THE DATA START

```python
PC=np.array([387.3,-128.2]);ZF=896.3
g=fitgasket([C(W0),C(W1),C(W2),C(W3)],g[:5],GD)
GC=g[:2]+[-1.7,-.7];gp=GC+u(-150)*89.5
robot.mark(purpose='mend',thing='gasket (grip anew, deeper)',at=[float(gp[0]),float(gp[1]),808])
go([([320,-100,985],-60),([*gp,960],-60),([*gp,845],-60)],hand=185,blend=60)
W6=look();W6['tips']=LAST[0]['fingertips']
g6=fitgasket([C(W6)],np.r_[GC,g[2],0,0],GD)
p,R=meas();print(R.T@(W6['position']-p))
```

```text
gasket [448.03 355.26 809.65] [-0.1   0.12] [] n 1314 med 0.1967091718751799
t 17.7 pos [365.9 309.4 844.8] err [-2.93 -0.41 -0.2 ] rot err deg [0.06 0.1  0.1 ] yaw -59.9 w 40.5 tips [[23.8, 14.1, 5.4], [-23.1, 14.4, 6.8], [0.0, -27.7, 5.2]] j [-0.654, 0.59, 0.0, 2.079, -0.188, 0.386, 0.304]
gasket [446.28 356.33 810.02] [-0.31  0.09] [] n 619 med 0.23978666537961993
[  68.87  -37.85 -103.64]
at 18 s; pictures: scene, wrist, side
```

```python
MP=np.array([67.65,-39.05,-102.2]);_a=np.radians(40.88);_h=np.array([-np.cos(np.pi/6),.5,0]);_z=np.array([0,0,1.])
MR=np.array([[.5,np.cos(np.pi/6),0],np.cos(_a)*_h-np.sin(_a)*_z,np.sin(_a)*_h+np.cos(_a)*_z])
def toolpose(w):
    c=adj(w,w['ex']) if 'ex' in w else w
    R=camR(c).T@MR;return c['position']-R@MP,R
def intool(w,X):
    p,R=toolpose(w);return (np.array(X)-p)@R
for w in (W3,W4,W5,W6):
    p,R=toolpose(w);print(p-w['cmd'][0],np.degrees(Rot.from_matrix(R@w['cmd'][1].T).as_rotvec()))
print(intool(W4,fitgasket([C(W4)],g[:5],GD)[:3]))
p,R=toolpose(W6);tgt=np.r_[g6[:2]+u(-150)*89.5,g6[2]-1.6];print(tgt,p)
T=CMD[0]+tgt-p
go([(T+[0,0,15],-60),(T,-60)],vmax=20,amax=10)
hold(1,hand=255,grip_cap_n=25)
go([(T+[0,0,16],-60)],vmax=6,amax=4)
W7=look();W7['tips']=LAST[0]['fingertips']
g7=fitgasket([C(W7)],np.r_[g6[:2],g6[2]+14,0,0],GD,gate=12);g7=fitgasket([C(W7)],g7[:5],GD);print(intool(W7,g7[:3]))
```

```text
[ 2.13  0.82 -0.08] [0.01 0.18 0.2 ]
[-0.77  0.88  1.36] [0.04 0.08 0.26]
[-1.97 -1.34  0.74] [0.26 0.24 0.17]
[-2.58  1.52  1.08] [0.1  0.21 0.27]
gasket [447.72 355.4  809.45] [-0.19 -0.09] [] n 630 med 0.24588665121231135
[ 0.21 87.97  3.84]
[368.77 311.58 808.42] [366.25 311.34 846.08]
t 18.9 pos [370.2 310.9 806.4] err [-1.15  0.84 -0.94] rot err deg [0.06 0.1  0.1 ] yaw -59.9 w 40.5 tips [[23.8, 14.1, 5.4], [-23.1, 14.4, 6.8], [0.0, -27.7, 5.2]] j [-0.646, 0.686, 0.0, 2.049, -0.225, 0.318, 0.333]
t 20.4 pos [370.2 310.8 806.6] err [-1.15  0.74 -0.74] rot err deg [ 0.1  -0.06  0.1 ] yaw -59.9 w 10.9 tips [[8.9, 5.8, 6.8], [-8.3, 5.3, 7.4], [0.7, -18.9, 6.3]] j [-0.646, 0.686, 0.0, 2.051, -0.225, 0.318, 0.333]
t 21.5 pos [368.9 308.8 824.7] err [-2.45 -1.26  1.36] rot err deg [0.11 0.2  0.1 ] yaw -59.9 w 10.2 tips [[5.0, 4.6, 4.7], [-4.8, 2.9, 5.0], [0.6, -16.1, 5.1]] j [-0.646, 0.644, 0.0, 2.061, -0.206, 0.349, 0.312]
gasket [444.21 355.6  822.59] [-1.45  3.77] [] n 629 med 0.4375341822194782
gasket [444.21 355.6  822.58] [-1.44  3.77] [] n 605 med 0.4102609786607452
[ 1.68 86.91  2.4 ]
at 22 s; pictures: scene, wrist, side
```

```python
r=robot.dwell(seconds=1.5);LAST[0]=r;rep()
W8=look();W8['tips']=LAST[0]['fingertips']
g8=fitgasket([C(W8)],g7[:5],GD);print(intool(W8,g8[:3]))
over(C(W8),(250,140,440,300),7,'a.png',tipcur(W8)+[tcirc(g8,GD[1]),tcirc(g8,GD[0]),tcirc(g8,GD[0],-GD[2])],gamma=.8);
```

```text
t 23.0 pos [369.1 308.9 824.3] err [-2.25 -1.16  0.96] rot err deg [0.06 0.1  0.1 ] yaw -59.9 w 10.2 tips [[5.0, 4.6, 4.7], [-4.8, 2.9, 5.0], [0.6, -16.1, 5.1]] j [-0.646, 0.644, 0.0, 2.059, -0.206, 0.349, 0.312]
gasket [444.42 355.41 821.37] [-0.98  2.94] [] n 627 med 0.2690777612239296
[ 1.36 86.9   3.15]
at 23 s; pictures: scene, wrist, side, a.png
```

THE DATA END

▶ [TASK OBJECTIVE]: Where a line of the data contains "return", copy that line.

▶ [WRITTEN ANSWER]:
    R=camR(c).T@MR;return c['position']-R@MP,R
    p,R=toolpose(w);return (np.array(X)-p)@R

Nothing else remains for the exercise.